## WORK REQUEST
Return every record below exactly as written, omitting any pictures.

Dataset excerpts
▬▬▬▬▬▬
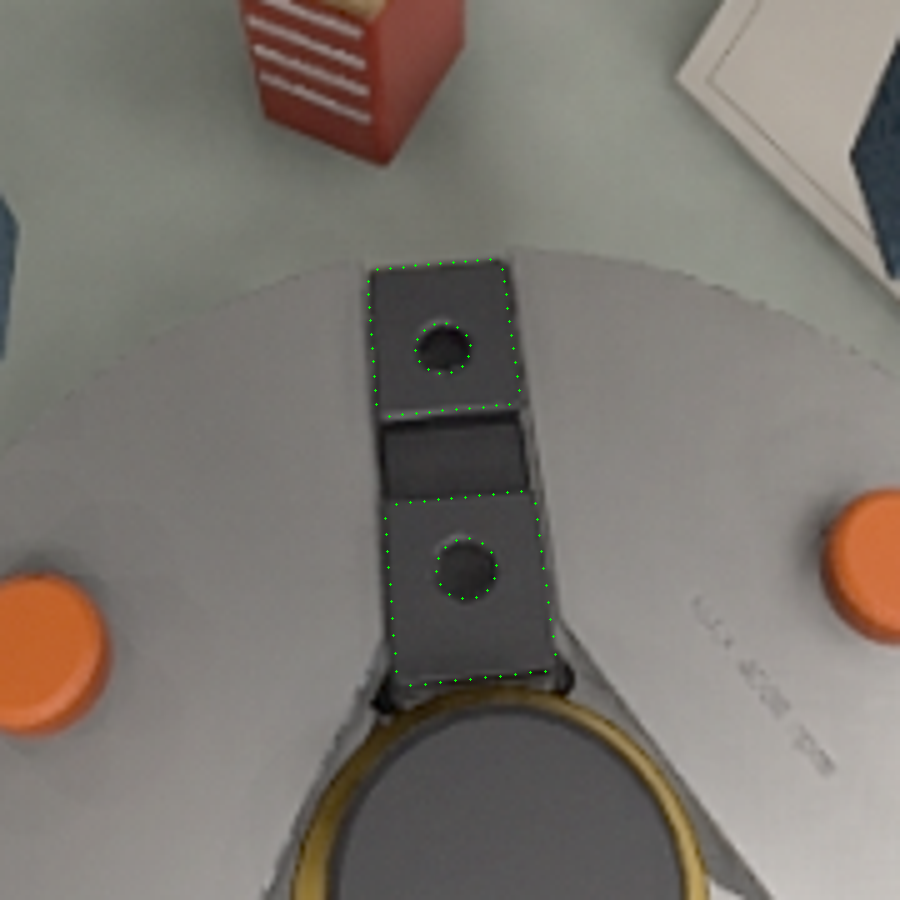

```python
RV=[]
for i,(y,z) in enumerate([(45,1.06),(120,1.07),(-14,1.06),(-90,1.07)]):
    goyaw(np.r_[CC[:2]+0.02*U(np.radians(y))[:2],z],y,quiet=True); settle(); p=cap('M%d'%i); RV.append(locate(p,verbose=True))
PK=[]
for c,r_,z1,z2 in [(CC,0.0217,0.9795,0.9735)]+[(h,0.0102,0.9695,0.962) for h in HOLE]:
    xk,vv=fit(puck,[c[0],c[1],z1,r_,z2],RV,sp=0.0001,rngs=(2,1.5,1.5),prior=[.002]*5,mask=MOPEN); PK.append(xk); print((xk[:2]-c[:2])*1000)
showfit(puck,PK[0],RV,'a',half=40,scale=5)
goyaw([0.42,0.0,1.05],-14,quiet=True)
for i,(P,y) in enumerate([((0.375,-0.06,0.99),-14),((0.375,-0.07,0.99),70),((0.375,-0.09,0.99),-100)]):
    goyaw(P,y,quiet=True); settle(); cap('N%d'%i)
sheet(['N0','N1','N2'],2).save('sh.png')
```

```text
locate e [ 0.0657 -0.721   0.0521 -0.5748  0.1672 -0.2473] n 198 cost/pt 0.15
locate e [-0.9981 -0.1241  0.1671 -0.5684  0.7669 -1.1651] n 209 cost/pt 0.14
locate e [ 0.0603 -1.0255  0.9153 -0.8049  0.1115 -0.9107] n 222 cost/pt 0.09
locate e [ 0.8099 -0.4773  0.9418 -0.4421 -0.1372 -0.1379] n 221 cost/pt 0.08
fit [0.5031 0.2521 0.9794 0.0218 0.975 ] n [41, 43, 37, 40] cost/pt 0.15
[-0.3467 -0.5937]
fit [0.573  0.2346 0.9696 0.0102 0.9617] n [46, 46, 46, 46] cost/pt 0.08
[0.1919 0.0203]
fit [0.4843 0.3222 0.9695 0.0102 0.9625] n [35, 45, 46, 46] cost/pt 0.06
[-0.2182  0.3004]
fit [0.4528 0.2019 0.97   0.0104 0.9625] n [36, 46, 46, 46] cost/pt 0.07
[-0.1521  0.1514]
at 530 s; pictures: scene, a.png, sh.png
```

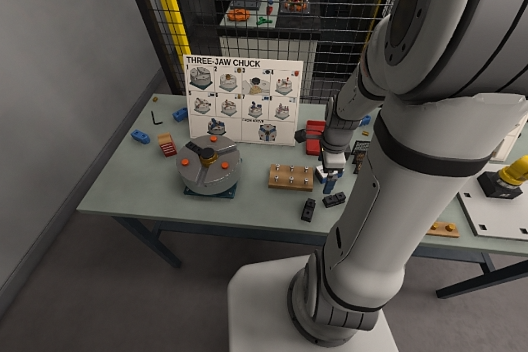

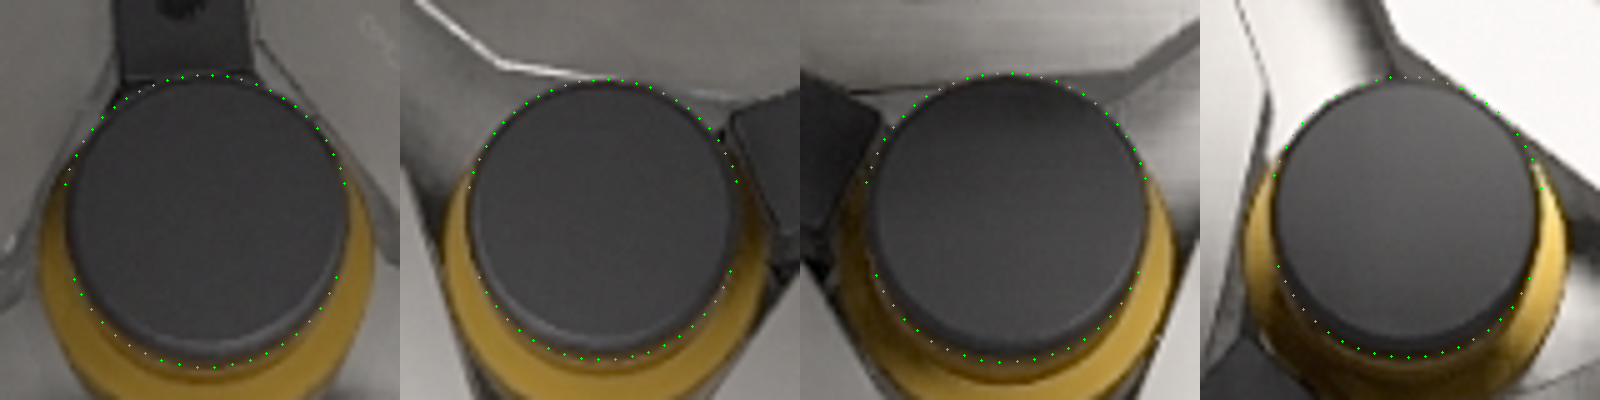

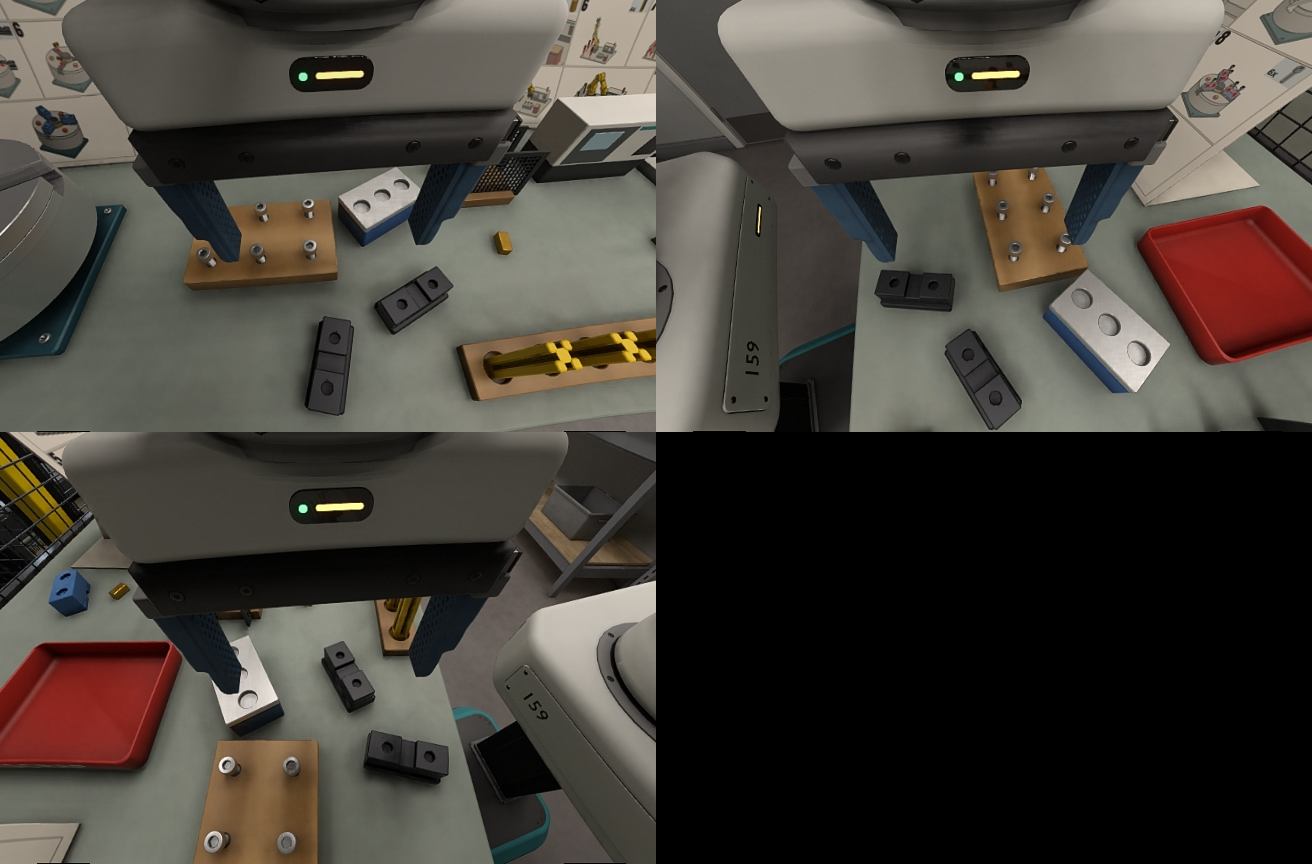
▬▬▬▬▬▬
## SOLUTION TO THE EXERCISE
```python
RV=[]
for i,(y,z) in enumerate([(45,1.06),(120,1.07),(-14,1.06),(-90,1.07)]):
    goyaw(np.r_[CC[:2]+0.02*U(np.radians(y))[:2],z],y,quiet=True); settle(); p=cap('M%d'%i); RV.append(locate(p,verbose=True))
PK=[]
for c,r_,z1,z2 in [(CC,0.0217,0.9795,0.9735)]+[(h,0.0102,0.9695,0.962) for h in HOLE]:
    xk,vv=fit(puck,[c[0],c[1],z1,r_,z2],RV,sp=0.0001,rngs=(2,1.5,1.5),prior=[.002]*5,mask=MOPEN); PK.append(xk); print((xk[:2]-c[:2])*1000)
showfit(puck,PK[0],RV,'a',half=40,scale=5)
goyaw([0.42,0.0,1.05],-14,quiet=True)
for i,(P,y) in enumerate([((0.375,-0.06,0.99),-14),((0.375,-0.07,0.99),70),((0.375,-0.09,0.99),-100)]):
    goyaw(P,y,quiet=True); settle(); cap('N%d'%i)
sheet(['N0','N1','N2'],2).save('sh.png')
```

```text
locate e [ 0.0657 -0.721   0.0521 -0.5748  0.1672 -0.2473] n 198 cost/pt 0.15
locate e [-0.9981 -0.1241  0.1671 -0.5684  0.7669 -1.1651] n 209 cost/pt 0.14
locate e [ 0.0603 -1.0255  0.9153 -0.8049  0.1115 -0.9107] n 222 cost/pt 0.09
locate e [ 0.8099 -0.4773  0.9418 -0.4421 -0.1372 -0.1379] n 221 cost/pt 0.08
fit [0.5031 0.2521 0.9794 0.0218 0.975 ] n [41, 43, 37, 40] cost/pt 0.15
[-0.3467 -0.5937]
fit [0.573  0.2346 0.9696 0.0102 0.9617] n [46, 46, 46, 46] cost/pt 0.08
[0.1919 0.0203]
fit [0.4843 0.3222 0.9695 0.0102 0.9625] n [35, 45, 46, 46] cost/pt 0.06
[-0.2182  0.3004]
fit [0.4528 0.2019 0.97   0.0104 0.9625] n [36, 46, 46, 46] cost/pt 0.07
[-0.1521  0.1514]
at 530 s; pictures: scene, a.png, sh.png
```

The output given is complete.